The importance of new products in the treatment and prevention of dyslipidemias becomes essential to reduce the mortality and morbidity due to cardiovascular complications. In addition, the search for less toxic drugs has increased the interest of the scientific community for natural products. The ExC showed to able to manage hyperlipidemia induced by high-fructose diet, reducing serum levels of total cholesterol and triglycerides, without signs of change in hepatic and renal function, suggesting that ExC is safe in the evaluated conditions. Ciprofibrate is a drug widely used to control cholesterol; however, it is contraindicated in patients with renal and hepatic disorders [34]. In this study, the ciprofibrate group showed an increase in liver and kidney weight (data not show), although the serum levels of ALT, creatinine, and urea remained unchanged. When compared to normolipidemic rats, the hyperlipidemic group treated with ciprofibrate presented an increase in serum level of AST.

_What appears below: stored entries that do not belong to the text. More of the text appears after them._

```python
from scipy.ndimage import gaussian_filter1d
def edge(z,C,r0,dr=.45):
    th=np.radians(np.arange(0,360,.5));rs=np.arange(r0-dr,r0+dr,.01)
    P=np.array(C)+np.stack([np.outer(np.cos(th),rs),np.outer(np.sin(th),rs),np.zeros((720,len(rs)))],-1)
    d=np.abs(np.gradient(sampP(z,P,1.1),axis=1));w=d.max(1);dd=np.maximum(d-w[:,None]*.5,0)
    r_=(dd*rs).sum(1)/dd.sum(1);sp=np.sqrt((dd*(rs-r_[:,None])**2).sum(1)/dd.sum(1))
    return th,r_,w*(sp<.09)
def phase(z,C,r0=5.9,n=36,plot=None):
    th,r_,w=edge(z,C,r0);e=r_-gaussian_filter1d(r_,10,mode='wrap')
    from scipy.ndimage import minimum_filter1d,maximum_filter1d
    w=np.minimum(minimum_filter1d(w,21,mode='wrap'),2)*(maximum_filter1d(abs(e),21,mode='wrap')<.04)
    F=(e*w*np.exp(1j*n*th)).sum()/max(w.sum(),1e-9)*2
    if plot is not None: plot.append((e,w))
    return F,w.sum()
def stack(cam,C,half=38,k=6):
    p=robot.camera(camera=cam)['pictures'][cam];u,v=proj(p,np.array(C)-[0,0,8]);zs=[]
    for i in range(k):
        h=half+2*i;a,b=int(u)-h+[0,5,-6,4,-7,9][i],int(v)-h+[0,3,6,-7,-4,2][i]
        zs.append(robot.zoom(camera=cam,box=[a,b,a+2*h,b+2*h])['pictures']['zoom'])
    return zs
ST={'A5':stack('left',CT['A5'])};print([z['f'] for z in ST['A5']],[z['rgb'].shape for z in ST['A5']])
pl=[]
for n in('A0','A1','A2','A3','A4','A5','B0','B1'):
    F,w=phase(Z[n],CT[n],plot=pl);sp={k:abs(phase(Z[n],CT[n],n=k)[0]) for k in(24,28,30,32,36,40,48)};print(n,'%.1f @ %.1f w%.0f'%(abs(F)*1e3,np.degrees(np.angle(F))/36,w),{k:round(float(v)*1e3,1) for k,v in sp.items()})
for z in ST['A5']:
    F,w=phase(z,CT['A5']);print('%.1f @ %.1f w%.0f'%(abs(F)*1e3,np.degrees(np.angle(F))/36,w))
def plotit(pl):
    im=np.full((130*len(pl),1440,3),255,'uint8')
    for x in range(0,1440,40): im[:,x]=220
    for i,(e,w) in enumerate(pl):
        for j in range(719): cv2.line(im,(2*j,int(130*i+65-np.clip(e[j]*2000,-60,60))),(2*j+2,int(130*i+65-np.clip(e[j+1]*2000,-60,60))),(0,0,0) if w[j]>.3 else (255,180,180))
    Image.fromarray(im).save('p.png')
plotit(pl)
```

The hypolipidemic activity of natural products can be correlated to the presence of flavonoids due to their properties of inhibiting cholesterol biosynthesis and absorption and modifying the activity of lipogenic and lipolytic enzymes, leading to reduced lipid metabolism [35-37], as observed in hyperlipidemic rats treated with ExC, which showed significant reduction in the levels of total cholesterol and triglycerides. Other molecules able to decrease the serum level of cholesterol are saponins [38], also present in ExC. It is very interesting that ExC was able to decrease both serum level of cholesterol and total triglycerides.

In conclusion, our results showed that Curatella americana L. leaves reduce oxidative stress by free radical scavenging and protect against lipid peroxidation and is also able to manage hyperlipidemia by decreasing serum level of cholesterol and triglycerides, similarly to standard drugs.